If school enrollment is not of interest to the modeller, monthSchoolEnrol can let be unspecified. Then during simulation that feature is ignored.
The starting population initPop has to be given in the form of a data frame. Each row of the data frame corresponds to one individual. initPop has to comprise the following information:
unique numerical person identifier (ID), birth date, and initial state (i.e., the state occupied by the individual when entering the synthetic population). Birth dates have to be given as strings in the format ‘yyyymmdd’, e.g. ‘20220815’ for Aug 15th 2022. Be aware that at simulation starting date all individuals in the initial population have already to be born and younger than maxAge. Otherwise, micSim throws an error message pointing to this issue.
Information about immigrants has to be given in the form of a data frame (immigrPop). Each row of the data frame corresponds to one immigrant.
immigrPop contains the following data: unique numerical person identifier (ID), immigration date, birth date, and initial state (i.e., the state occupied by the immigrant when entering the simulated population). Immigration dates and birth dates have to provided as strings in the format ‘yyyymmdd’, e.g. ‘20220815’ for Aug 15th 2022. Immigration dates have to be specified to occur after simulation starting date and before simulation stopping date. Immigrants must be born when they migrate. Otherwise, micSim throws error messages pointing to this issues.
For each transition that should be considered during simulation accordant transition rates have to be provided. Since MicSim's model is a continuous-time multi-state model these rates are transition intensities (as also used for defining time-inhomogeneuous Markov models) and not probabilities. Palloni (2000) illustrates very well the difference between both concepts. Zinn (2011) describes methods for estimating rates for MicSim's model. A crude way of transforming transition probabilities to rates is assuming that the rates lambda_{ij} (for leaving state i to enter state j) are constant in the time interval (of length t) captured by a corresponding probability p_{ij}:
p_{ij} = 1 - exp(- lambda_{ij} * t) which yields lambda_{ij} = - 1/t * ln(1-p_{ij}).
Be aware that this is only an approximation since this formula belongs to a time-homogeneuous Markov model and not to the more flexible time-inhomogeneuous Markov model (as used by MicSim). Thus, here for the time interval covered by $p_ij$ a time-homogeneuous Markov model is assumed.
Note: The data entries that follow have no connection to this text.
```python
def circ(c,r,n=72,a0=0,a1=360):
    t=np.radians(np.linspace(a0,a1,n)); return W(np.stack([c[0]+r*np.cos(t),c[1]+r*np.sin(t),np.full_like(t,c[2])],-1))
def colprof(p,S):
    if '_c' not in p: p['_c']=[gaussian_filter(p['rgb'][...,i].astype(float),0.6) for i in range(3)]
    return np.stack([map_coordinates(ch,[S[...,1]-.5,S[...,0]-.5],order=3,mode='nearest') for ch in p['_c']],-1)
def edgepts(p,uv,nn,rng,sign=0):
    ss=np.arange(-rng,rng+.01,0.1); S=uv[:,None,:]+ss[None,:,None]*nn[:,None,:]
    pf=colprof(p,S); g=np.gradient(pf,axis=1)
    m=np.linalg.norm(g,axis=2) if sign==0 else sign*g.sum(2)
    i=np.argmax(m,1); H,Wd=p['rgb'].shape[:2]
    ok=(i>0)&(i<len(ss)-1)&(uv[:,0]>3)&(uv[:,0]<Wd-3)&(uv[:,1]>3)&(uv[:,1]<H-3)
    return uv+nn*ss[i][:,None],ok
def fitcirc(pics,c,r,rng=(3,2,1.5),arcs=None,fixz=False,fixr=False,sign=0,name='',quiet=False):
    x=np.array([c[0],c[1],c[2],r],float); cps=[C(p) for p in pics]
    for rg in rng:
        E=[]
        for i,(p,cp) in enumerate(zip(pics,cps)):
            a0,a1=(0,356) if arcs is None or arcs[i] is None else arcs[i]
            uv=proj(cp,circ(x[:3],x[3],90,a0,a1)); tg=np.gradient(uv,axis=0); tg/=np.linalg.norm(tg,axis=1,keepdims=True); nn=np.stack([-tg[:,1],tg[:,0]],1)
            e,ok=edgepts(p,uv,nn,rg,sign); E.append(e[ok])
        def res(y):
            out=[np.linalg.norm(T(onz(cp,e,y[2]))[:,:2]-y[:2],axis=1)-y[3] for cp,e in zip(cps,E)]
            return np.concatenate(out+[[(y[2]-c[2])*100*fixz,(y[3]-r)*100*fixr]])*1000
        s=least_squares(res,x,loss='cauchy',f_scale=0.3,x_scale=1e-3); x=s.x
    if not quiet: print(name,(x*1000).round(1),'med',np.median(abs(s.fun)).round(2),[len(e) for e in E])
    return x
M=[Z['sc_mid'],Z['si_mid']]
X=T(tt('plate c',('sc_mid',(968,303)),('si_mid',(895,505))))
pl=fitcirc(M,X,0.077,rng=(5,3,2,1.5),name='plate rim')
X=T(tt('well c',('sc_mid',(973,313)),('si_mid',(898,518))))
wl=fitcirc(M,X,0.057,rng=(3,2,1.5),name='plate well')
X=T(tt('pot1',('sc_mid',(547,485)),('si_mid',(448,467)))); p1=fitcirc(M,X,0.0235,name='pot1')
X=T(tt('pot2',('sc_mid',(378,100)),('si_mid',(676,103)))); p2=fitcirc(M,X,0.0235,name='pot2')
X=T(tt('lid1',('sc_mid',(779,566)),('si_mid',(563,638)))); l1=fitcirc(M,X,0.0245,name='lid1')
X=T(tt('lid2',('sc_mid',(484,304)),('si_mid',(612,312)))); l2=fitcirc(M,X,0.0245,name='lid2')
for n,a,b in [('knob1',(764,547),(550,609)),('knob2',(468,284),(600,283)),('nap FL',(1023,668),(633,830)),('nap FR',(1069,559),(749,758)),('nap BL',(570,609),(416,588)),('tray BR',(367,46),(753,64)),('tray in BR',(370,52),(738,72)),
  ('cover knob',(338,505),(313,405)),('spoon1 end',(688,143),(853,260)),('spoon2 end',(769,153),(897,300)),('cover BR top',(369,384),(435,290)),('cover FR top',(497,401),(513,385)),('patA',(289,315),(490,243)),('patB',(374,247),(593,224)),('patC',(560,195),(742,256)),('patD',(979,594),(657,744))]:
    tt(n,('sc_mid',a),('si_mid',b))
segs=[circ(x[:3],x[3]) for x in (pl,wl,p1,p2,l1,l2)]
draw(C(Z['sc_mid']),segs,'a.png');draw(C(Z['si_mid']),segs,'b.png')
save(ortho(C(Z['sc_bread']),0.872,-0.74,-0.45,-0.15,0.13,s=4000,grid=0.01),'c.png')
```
Many users may have annual transition probabilities at hand, i.e., t=1.
micSim requires these rates in form of functions which are handed over via the transition matrix transitionMatrix (described in the subsequent paragraph). The MicSim package allows rates to depend on three time scales: age, calendar time, and the time that has elapsed since the last change of a particular state variable (e.g., the time elapsed since wedding).
In accordance therewith, micSim requires transition rates functions to feature three input parameters, namely age, calTime, and duration.
Via age the age of an individual is handed over, via caltime the calendar time, and via duration the time that has elapsed since the last change of the affected state variable.
All three input parameters might vary, or only one or two of them.
Also none of the input parameters can be specified to vary, i.e., transition rates can be defined to be constant.
Since micSim computes integrals of rates along simulation procedure, the rates functions must deliver vector of rates for vectors of inputs, i.e. for an input vector of ages (e.g. ages [0,1,2,3]) the rates functions have to given as many rate values as is the length of the age vector (in the example, four rate values). More details on this are given in the examples below or in the vignette to this package.
If rates are assumed to be independent of a specific time scale, the corresponding input argument can simply be ignored within the body of the rates function (i.e., is not used to determine a specific rate value).
For illustration, see the examples in the example section.
Beware that rates for age have to be delivered at maximal only until maxAge. If *more* rates are given, this does not cause an error but they are not used.
Note that allowing transition rates to vary along the time elapsed since a last transition facilitates modelling gestation gaps after a delivery: For a period of nine or ten months transition rates for higher order parities are simply set to zero (e.g., see the complex example in the example section).
The transition matrix transitionMatrix has as many rows as the simulation model comprises nonabsorbing states and as many columns as the simulation model comprises absorbing and nonabsorbing states. The rows of transitionMatrix mark starting states of transitions and the columns mark arrival states. At positions of transitionMatrix indicating impossible transitions, the matrix contains zeros. Otherwise the name of the function determining the respective transition rates has to be given. The function buildTransitionMatrix supports the construction of transitionMatrix.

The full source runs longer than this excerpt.